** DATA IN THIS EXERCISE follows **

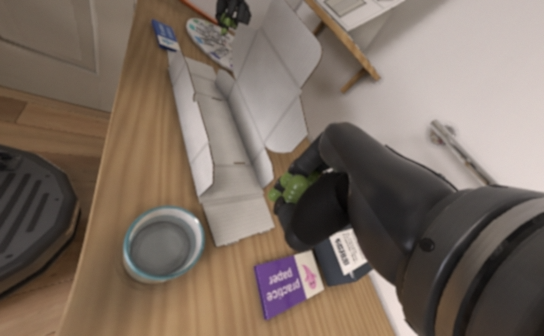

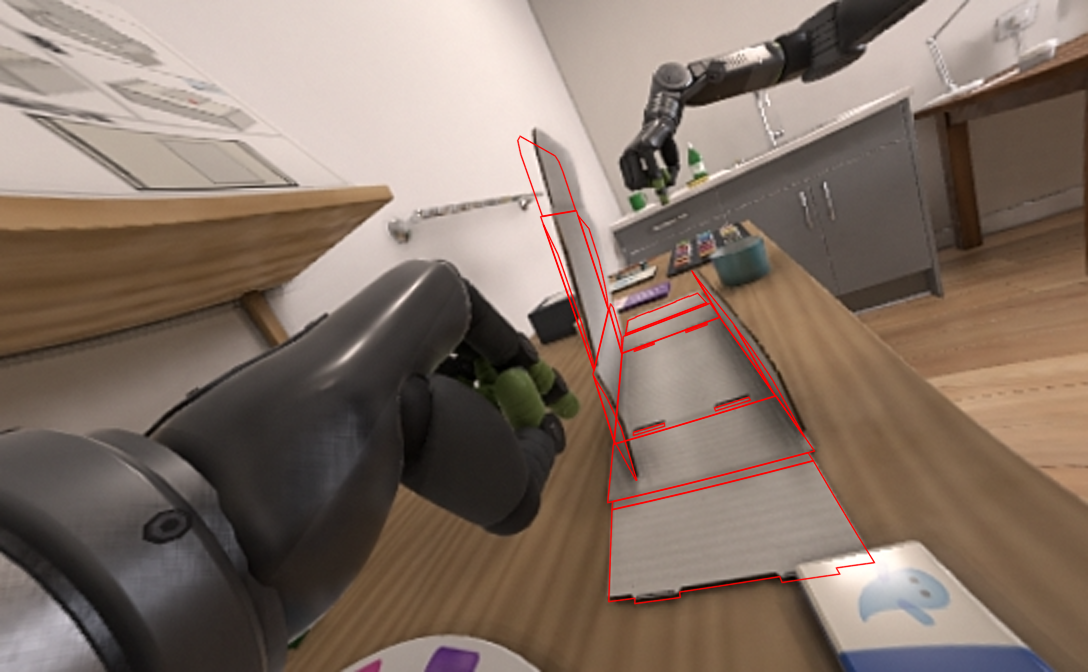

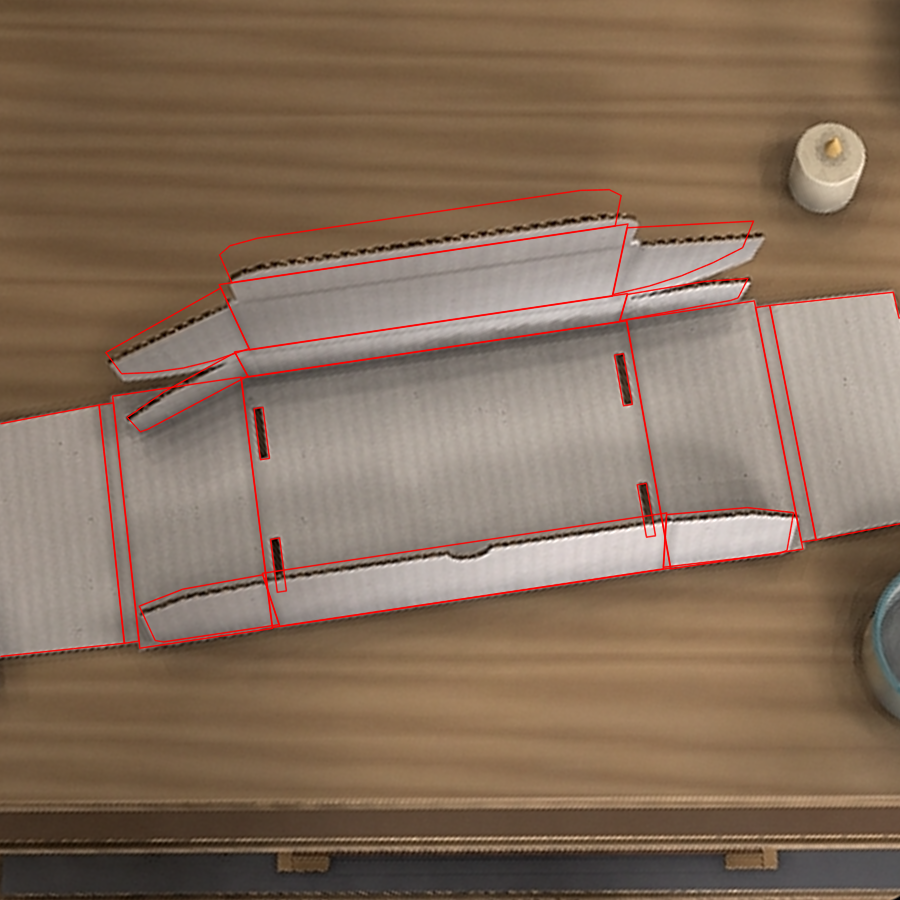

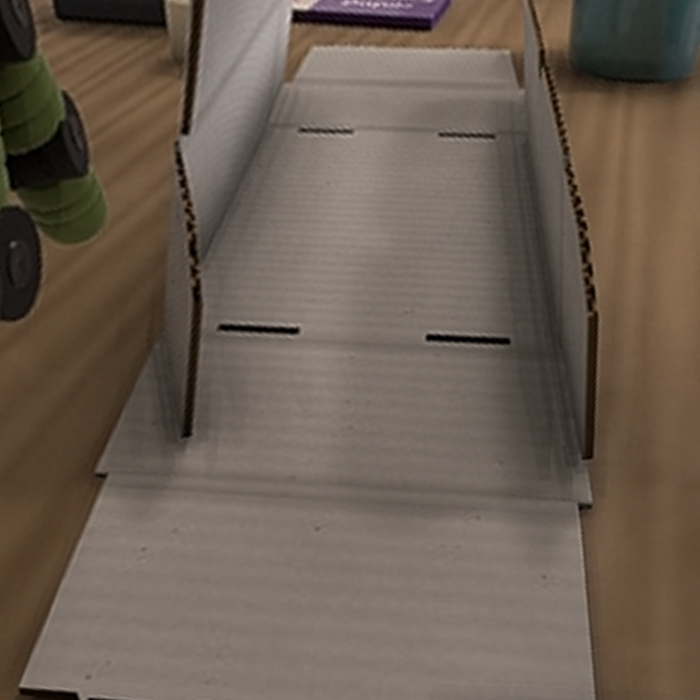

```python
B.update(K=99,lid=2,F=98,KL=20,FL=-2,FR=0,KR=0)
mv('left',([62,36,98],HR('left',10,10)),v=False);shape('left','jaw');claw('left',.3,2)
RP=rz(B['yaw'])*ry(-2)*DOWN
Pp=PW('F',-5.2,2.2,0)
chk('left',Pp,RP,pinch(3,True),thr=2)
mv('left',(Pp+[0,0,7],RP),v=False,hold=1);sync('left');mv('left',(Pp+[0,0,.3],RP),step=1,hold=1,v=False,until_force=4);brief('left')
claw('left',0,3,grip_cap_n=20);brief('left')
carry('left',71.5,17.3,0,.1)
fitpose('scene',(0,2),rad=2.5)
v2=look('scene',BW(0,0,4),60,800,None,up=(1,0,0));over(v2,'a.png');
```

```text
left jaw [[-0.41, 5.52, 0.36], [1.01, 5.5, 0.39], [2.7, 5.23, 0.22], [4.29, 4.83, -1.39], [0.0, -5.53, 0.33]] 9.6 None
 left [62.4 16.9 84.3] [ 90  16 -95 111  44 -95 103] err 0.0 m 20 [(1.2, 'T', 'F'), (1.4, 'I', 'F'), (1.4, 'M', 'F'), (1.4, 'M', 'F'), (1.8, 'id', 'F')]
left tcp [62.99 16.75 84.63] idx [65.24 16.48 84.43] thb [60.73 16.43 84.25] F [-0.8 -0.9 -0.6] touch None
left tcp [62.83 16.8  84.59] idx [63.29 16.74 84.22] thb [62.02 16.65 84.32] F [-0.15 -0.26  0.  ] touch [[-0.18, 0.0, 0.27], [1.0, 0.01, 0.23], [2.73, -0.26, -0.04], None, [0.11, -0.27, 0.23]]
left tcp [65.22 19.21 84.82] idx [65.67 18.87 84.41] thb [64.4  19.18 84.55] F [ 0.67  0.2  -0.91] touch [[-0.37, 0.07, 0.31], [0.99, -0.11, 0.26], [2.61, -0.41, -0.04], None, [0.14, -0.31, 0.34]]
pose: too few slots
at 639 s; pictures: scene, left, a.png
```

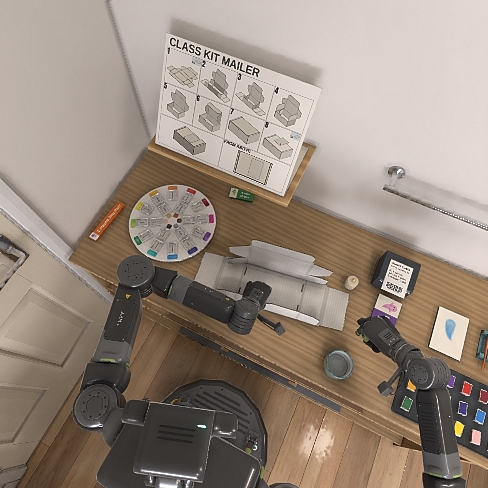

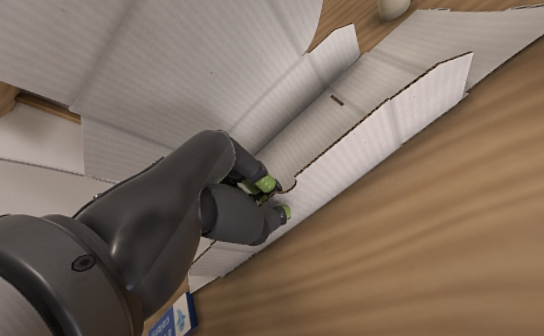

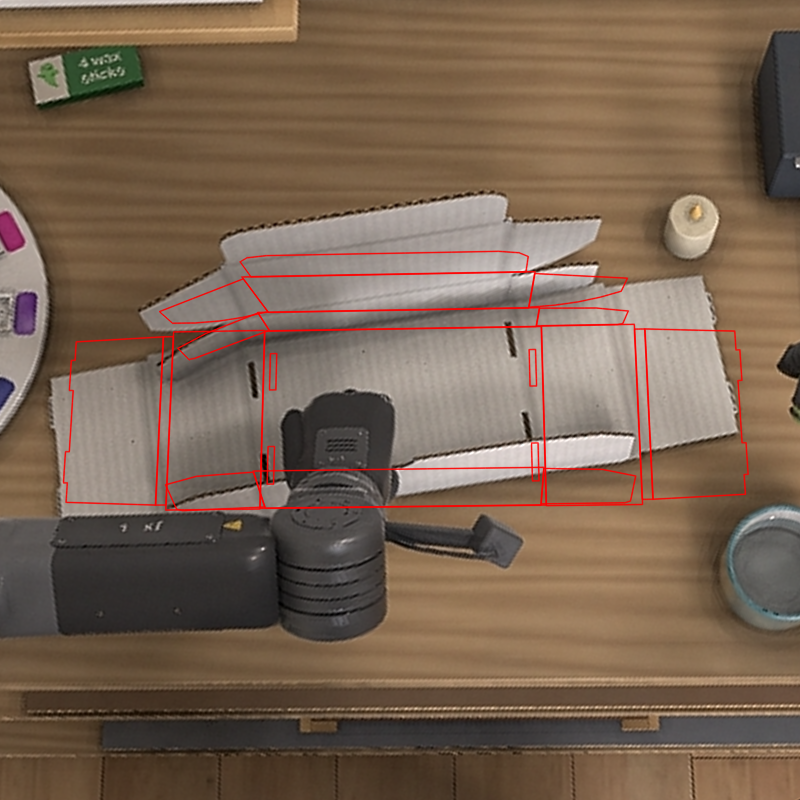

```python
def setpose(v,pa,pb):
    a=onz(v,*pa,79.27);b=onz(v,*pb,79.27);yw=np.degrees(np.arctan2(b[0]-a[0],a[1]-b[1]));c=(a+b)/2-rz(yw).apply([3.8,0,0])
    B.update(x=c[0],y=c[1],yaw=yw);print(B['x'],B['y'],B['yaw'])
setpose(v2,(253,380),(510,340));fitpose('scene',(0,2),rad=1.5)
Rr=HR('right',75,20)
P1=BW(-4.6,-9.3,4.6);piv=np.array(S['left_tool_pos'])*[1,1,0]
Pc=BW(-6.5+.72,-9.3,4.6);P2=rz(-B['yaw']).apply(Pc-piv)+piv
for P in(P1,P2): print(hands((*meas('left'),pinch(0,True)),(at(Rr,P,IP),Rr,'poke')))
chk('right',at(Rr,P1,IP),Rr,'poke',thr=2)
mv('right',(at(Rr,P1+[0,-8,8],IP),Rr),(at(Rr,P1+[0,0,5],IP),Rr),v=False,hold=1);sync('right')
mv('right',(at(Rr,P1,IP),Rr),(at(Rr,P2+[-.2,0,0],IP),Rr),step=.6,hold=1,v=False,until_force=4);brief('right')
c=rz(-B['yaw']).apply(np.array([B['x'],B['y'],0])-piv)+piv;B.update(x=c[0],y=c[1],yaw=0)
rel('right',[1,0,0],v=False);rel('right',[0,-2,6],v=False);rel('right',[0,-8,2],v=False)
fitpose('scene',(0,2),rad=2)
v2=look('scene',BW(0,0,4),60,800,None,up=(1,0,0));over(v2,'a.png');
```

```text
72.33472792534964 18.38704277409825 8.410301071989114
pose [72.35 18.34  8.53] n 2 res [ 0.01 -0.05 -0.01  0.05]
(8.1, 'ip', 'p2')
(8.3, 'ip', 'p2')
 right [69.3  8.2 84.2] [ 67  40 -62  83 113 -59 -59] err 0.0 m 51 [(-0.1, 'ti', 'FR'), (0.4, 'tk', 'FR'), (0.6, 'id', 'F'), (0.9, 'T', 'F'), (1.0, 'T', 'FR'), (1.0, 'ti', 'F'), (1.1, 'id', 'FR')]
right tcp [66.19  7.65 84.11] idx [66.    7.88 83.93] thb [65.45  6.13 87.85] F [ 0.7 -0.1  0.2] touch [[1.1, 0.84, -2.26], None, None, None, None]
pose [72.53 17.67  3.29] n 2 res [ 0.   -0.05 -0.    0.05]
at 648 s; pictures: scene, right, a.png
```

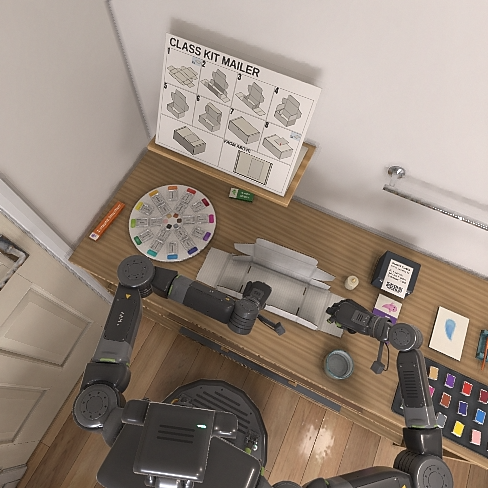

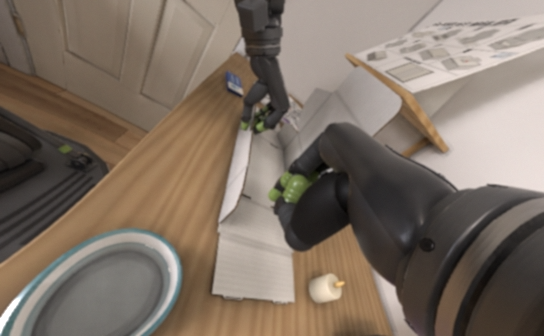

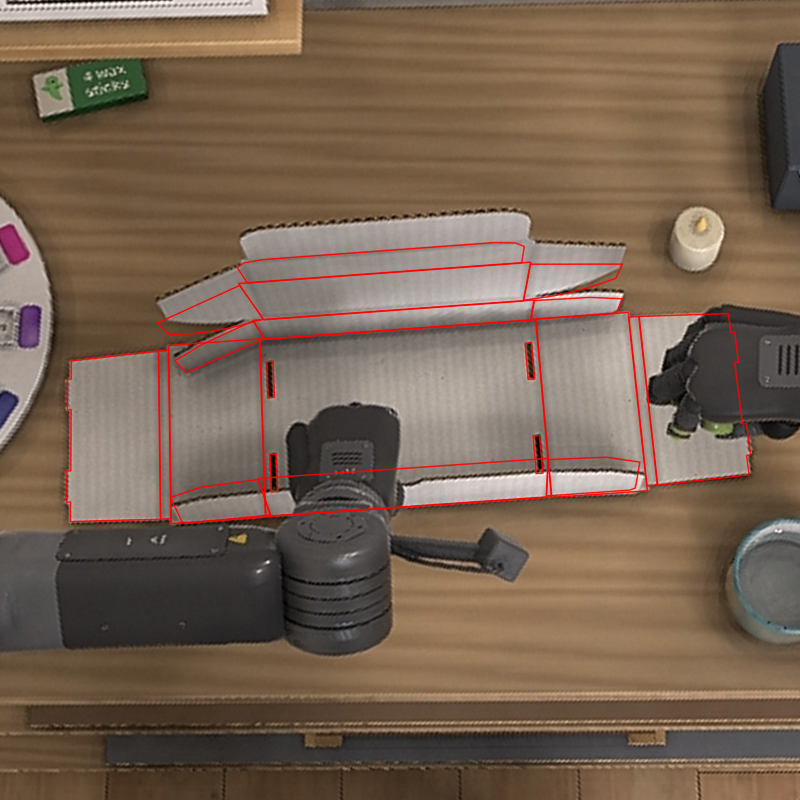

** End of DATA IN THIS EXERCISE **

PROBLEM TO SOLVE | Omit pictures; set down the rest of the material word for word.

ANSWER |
```python
B.update(K=99,lid=2,F=98,KL=20,FL=-2,FR=0,KR=0)
mv('left',([62,36,98],HR('left',10,10)),v=False);shape('left','jaw');claw('left',.3,2)
RP=rz(B['yaw'])*ry(-2)*DOWN
Pp=PW('F',-5.2,2.2,0)
chk('left',Pp,RP,pinch(3,True),thr=2)
mv('left',(Pp+[0,0,7],RP),v=False,hold=1);sync('left');mv('left',(Pp+[0,0,.3],RP),step=1,hold=1,v=False,until_force=4);brief('left')
claw('left',0,3,grip_cap_n=20);brief('left')
carry('left',71.5,17.3,0,.1)
fitpose('scene',(0,2),rad=2.5)
v2=look('scene',BW(0,0,4),60,800,None,up=(1,0,0));over(v2,'a.png');
```

```text
left jaw [[-0.41, 5.52, 0.36], [1.01, 5.5, 0.39], [2.7, 5.23, 0.22], [4.29, 4.83, -1.39], [0.0, -5.53, 0.33]] 9.6 None
 left [62.4 16.9 84.3] [ 90  16 -95 111  44 -95 103] err 0.0 m 20 [(1.2, 'T', 'F'), (1.4, 'I', 'F'), (1.4, 'M', 'F'), (1.4, 'M', 'F'), (1.8, 'id', 'F')]
left tcp [62.99 16.75 84.63] idx [65.24 16.48 84.43] thb [60.73 16.43 84.25] F [-0.8 -0.9 -0.6] touch None
left tcp [62.83 16.8  84.59] idx [63.29 16.74 84.22] thb [62.02 16.65 84.32] F [-0.15 -0.26  0.  ] touch [[-0.18, 0.0, 0.27], [1.0, 0.01, 0.23], [2.73, -0.26, -0.04], None, [0.11, -0.27, 0.23]]
left tcp [65.22 19.21 84.82] idx [65.67 18.87 84.41] thb [64.4  19.18 84.55] F [ 0.67  0.2  -0.91] touch [[-0.37, 0.07, 0.31], [0.99, -0.11, 0.26], [2.61, -0.41, -0.04], None, [0.14, -0.31, 0.34]]
pose: too few slots
at 639 s; pictures: scene, left, a.png
```




```python
def setpose(v,pa,pb):
    a=onz(v,*pa,79.27);b=onz(v,*pb,79.27);yw=np.degrees(np.arctan2(b[0]-a[0],a[1]-b[1]));c=(a+b)/2-rz(yw).apply([3.8,0,0])
    B.update(x=c[0],y=c[1],yaw=yw);print(B['x'],B['y'],B['yaw'])
setpose(v2,(253,380),(510,340));fitpose('scene',(0,2),rad=1.5)
Rr=HR('right',75,20)
P1=BW(-4.6,-9.3,4.6);piv=np.array(S['left_tool_pos'])*[1,1,0]
Pc=BW(-6.5+.72,-9.3,4.6);P2=rz(-B['yaw']).apply(Pc-piv)+piv
for P in(P1,P2): print(hands((*meas('left'),pinch(0,True)),(at(Rr,P,IP),Rr,'poke')))
chk('right',at(Rr,P1,IP),Rr,'poke',thr=2)
mv('right',(at(Rr,P1+[0,-8,8],IP),Rr),(at(Rr,P1+[0,0,5],IP),Rr),v=False,hold=1);sync('right')
mv('right',(at(Rr,P1,IP),Rr),(at(Rr,P2+[-.2,0,0],IP),Rr),step=.6,hold=1,v=False,until_force=4);brief('right')
c=rz(-B['yaw']).apply(np.array([B['x'],B['y'],0])-piv)+piv;B.update(x=c[0],y=c[1],yaw=0)
rel('right',[1,0,0],v=False);rel('right',[0,-2,6],v=False);rel('right',[0,-8,2],v=False)
fitpose('scene',(0,2),rad=2)
v2=look('scene',BW(0,0,4),60,800,None,up=(1,0,0));over(v2,'a.png');
```

```text
72.33472792534964 18.38704277409825 8.410301071989114
pose [72.35 18.34  8.53] n 2 res [ 0.01 -0.05 -0.01  0.05]
(8.1, 'ip', 'p2')
(8.3, 'ip', 'p2')
 right [69.3  8.2 84.2] [ 67  40 -62  83 113 -59 -59] err 0.0 m 51 [(-0.1, 'ti', 'FR'), (0.4, 'tk', 'FR'), (0.6, 'id', 'F'), (0.9, 'T', 'F'), (1.0, 'T', 'FR'), (1.0, 'ti', 'F'), (1.1, 'id', 'FR')]
right tcp [66.19  7.65 84.11] idx [66.    7.88 83.93] thb [65.45  6.13 87.85] F [ 0.7 -0.1  0.2] touch [[1.1, 0.84, -2.26], None, None, None, None]
pose [72.53 17.67  3.29] n 2 res [ 0.   -0.05 -0.    0.05]
at 648 s; pictures: scene, right, a.png
```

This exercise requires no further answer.